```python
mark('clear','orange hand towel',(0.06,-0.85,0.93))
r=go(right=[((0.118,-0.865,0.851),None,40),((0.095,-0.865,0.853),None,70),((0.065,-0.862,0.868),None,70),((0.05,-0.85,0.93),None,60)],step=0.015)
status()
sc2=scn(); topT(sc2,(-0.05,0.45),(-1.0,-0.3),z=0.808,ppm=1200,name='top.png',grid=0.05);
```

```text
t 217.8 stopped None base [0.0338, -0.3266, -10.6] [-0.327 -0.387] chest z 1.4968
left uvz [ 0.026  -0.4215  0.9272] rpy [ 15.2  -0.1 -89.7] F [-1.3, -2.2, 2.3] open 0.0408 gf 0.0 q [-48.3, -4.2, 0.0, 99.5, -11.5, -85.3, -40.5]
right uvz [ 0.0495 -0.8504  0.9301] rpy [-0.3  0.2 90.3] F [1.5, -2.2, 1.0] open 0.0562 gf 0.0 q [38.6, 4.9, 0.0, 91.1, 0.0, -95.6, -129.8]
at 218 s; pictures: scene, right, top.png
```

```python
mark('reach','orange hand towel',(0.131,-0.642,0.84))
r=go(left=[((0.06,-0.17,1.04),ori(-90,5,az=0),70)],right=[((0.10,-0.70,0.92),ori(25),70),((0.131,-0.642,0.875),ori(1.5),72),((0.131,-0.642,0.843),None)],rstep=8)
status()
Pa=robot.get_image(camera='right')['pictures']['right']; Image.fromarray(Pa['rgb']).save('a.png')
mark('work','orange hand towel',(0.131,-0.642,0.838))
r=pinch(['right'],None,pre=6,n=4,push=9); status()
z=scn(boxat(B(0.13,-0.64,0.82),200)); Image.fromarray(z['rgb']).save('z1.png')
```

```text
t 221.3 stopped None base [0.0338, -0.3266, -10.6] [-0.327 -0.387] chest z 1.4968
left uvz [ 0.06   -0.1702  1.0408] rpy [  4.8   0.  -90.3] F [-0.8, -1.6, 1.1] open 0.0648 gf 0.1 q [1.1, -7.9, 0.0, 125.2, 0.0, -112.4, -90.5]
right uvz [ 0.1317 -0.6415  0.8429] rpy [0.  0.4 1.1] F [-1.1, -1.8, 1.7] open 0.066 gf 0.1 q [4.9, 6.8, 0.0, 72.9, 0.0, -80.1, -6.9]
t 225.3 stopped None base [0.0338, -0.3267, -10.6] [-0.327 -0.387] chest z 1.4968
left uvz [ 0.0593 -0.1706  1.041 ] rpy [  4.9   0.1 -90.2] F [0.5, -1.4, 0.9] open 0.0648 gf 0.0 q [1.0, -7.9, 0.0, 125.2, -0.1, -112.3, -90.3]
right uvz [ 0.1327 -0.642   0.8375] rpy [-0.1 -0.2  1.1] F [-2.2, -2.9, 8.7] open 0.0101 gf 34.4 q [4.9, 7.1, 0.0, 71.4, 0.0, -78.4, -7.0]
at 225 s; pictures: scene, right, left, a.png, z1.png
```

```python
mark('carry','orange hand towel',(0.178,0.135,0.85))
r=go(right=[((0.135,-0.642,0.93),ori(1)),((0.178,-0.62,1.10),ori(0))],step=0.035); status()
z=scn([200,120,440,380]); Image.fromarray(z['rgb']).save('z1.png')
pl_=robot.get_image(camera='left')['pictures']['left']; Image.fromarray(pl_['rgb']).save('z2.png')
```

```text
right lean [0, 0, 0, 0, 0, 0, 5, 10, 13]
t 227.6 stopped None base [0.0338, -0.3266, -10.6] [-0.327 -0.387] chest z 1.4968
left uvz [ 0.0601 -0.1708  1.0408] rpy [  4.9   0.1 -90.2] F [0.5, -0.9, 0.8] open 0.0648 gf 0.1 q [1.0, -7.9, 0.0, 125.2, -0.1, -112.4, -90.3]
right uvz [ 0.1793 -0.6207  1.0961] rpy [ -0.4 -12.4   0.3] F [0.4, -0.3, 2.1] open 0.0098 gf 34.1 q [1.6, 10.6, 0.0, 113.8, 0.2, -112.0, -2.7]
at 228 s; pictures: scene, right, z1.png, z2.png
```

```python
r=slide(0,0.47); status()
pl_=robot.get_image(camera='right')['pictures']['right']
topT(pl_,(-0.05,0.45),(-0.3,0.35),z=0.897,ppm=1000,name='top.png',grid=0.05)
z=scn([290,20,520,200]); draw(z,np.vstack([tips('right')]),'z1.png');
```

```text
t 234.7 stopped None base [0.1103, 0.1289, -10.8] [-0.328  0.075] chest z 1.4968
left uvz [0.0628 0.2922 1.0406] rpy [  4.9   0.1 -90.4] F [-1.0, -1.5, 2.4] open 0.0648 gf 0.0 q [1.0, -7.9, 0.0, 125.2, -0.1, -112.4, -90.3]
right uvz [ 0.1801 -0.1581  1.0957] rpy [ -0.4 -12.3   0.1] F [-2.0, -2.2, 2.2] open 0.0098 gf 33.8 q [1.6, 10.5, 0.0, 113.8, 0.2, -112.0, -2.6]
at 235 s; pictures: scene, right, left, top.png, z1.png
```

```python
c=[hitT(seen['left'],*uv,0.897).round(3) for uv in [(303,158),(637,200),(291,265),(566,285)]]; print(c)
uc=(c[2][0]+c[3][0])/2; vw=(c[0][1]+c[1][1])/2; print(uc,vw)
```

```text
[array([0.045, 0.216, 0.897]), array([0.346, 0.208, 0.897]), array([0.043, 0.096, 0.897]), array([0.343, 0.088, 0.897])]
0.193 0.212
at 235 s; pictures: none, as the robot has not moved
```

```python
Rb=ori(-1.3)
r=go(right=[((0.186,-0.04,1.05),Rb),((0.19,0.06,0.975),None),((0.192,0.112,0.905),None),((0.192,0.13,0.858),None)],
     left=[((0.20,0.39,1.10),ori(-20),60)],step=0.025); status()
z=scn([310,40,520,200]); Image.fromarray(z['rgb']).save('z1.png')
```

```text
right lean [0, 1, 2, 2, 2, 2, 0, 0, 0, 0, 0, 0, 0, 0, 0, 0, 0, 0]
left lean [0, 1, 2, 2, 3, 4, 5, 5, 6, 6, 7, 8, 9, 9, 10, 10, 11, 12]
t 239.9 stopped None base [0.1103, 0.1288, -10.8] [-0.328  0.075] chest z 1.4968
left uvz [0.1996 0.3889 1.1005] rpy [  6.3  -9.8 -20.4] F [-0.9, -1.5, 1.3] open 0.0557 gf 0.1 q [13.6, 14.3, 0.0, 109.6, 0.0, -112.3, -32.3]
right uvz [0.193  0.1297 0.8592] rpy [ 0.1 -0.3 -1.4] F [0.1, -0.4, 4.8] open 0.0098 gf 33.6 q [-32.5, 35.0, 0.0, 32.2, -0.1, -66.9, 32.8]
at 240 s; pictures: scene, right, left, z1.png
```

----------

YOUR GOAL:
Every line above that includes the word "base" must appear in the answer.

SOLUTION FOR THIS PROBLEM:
t 217.8 stopped None base [0.0338, -0.3266, -10.6] [-0.327 -0.387] chest z 1.4968
t 221.3 stopped None base [0.0338, -0.3266, -10.6] [-0.327 -0.387] chest z 1.4968
t 225.3 stopped None base [0.0338, -0.3267, -10.6] [-0.327 -0.387] chest z 1.4968
t 227.6 stopped None base [0.0338, -0.3266, -10.6] [-0.327 -0.387] chest z 1.4968
t 234.7 stopped None base [0.1103, 0.1289, -10.8] [-0.328  0.075] chest z 1.4968
t 239.9 stopped None base [0.1103, 0.1288, -10.8] [-0.328  0.075] chest z 1.4968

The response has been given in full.